Bilim tarafından tahrip edilen seks hakkındaki 5 efsane

Bilim tarafından tahrip edilen seks hakkındaki 5 efsane

Nisan 27, 2024

Kültürümüz, geliştirdiğimiz alanları sıraya koyan belirli kriterler getiriyor. Bu da ima eder kabul edilen bazı ritüelleri, ayinleri ve tutumları olan davranışlarımız ve cinsel uygulamalarımız . Bizi bile sevmemesi gereken şeyleri göstermek için bile kültür bile sorumludur.

Bilime göre çürütülen seks hakkındaki 5 efsane

Sevgi ve cinsellik hakkındaki düşüncelerimiz çoktur, bazıları ise bilimsel bir sürekliliğe sahiptir, bazıları ise daha doğrusu mitler ve inançlar .

Ancak, nörobilimin seksle ilgili bazı popüler efsaneleri ortaya çıkardığı görülüyor ve bu makalede bunları detaylandıracağız. Seks hakkında mitler, kapak al!


1. Erkekler genetik olarak sadakatsiz yatmaktadır

Davranışın "doğası" hakkında konuşmak çok tekrarlayıcıdır, ama gerçekte, tutumlarımızın ve davranışlarımızın büyük çoğunluğu, kültürel olarak doğru gördüklerimize dayanmaktadır. veya kabul edilebilir

Bu, belirli tutumları, tepkileri veya davranışları geliştirmek için bazı genetik yatkınlıkların olduğu anlamına gelmez. Coolidge etkisi) fakat hiçbir durumda genetik anlatım ve davranış arasındaki bir mekanizmadan söz edemeyiz, aldatma durumunda, şunu belirtmek gerekir ki genetik yük cinsel davranışımızı yönlendirmiyor Her ne kadar bazı eğilimlere ve tutumlara yatkın olsa da. Bununla birlikte, karar verme ve karar verme mekanizmalarını düzenleyen frontal lobların oynadığı rol, sadakatsiz davranmaya "karar vermek" olduğunda en büyük etkiye sahip olanlardır.


2. Erotik filmler sadece erkekleri uyarır

Nörobilim kanıtlar beynimiz porno tarafından açık : Cinsel içerikli bir görüntüden önce, beynin tepkisi, başka herhangi bir uyaran türüne kıyasla% 200 ile% 300 arasında daha yoğundur.

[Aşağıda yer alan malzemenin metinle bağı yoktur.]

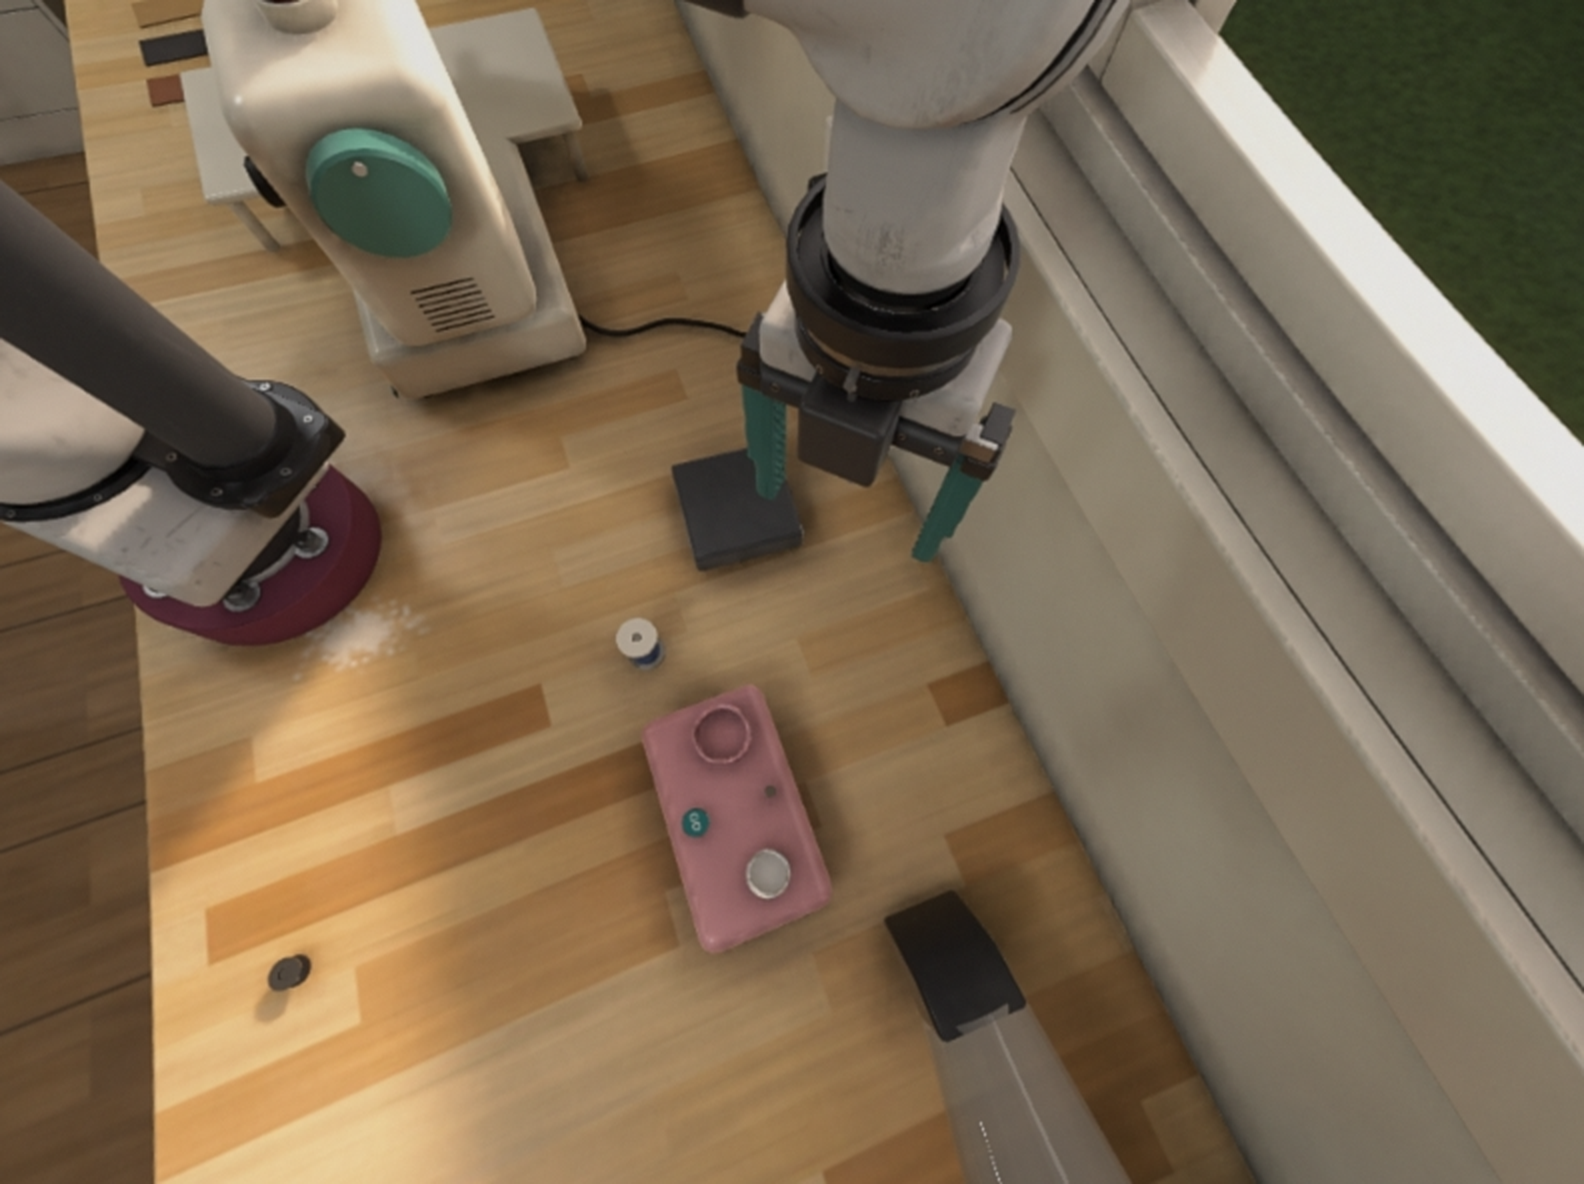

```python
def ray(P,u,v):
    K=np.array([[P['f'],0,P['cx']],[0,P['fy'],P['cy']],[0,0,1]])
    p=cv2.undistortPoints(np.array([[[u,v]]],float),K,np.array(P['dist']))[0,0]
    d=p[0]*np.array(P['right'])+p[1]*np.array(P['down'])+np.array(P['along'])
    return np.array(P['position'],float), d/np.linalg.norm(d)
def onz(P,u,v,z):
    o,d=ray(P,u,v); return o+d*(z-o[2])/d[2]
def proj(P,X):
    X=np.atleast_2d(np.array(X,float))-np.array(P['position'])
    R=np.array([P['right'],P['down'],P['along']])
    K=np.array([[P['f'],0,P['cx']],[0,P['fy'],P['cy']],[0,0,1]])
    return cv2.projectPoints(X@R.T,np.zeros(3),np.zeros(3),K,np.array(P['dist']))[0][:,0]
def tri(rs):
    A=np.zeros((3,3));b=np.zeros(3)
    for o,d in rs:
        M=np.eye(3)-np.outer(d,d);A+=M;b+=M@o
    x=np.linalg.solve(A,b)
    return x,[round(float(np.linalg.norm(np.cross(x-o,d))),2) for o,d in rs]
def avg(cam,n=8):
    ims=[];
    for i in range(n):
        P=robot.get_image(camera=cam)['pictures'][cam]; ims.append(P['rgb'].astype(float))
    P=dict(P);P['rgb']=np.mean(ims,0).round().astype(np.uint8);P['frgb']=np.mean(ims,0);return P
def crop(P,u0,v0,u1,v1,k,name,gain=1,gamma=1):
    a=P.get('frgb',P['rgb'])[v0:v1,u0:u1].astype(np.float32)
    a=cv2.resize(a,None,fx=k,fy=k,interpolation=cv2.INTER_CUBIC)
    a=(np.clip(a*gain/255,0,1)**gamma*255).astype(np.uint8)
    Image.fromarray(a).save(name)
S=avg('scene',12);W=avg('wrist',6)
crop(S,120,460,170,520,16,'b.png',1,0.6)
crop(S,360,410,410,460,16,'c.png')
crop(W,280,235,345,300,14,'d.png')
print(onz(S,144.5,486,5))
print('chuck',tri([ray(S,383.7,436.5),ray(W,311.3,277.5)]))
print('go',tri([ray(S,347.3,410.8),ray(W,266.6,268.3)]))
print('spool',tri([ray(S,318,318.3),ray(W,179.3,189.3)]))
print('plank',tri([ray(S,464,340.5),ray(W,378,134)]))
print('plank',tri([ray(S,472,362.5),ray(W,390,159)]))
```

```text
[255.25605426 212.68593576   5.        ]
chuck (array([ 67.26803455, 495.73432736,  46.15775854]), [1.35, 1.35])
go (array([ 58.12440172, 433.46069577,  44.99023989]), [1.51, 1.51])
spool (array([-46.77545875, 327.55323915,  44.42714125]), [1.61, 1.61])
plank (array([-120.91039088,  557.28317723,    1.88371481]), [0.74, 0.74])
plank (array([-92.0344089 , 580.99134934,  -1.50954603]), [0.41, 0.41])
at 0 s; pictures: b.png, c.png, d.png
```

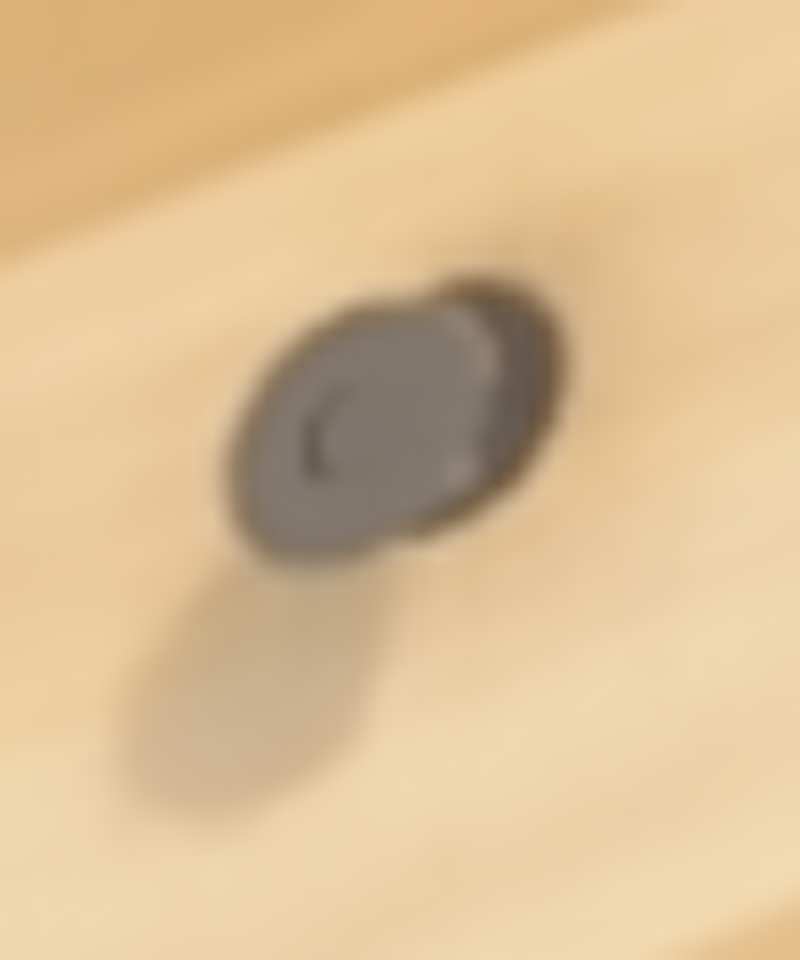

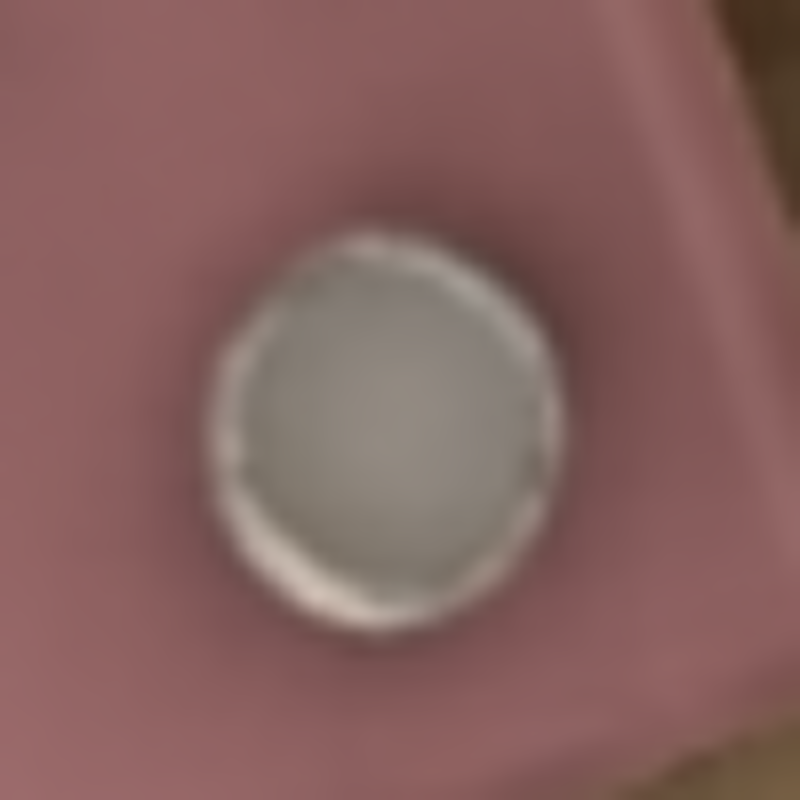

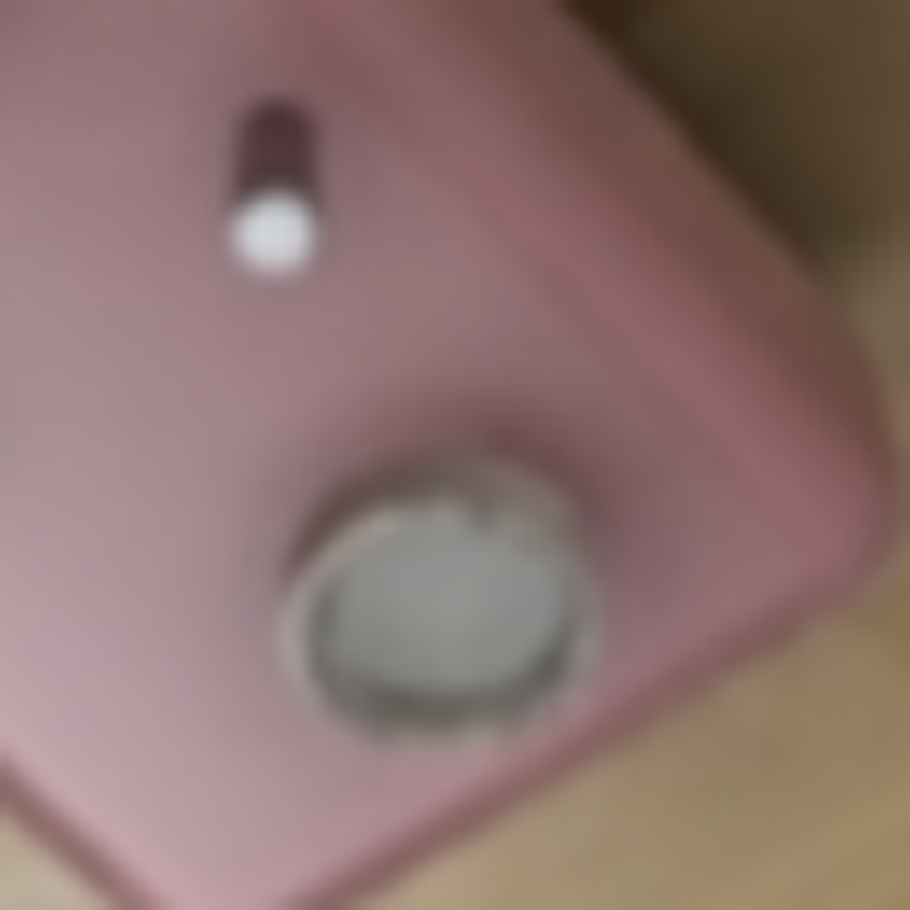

Bu sadece erkek beyinde olmaz, ama ayrıca kadınsı . Bununla birlikte, her iki cinsiyet arasında serebral aktivasyon alanlarında bazı farklılıklar vardır. Ama net olan şu ki erotik görüntüler her iki cinsiyete de benzer şekilde uyarıyor.

3. Aşk ve nefret, antagonist duygular

Genellikle düşünülür ki Aşk ve nefret, antagonist hislerdir ; karşıtların. Nöronal görüntülerle yapılan deneyler, bir kişinin nefretine neden olan unsurlarla uyarıldığı zaman, bazı beyin bölgelerinin aktive edildiğini, bazıları da aşk hissettiğimizde aktif olanlarla aynı olduğunu göstermiştir.


4. Erkekler seks ve kadın sevgisi arar

Basmakalıp olarak yaygın bir efsanedir. Efsane Her cinsiyetin kapalı ve mekanik kategorilere göre niyetlerini ve beklentilerini ayırır: her cinsiyet farklı bir şey ister . Nörocerebral eksplorasyon düzeyinde, cinsiyete bakılmaksızın büyük bir kişilerarası değişkenlik olduğunu fark edebiliriz.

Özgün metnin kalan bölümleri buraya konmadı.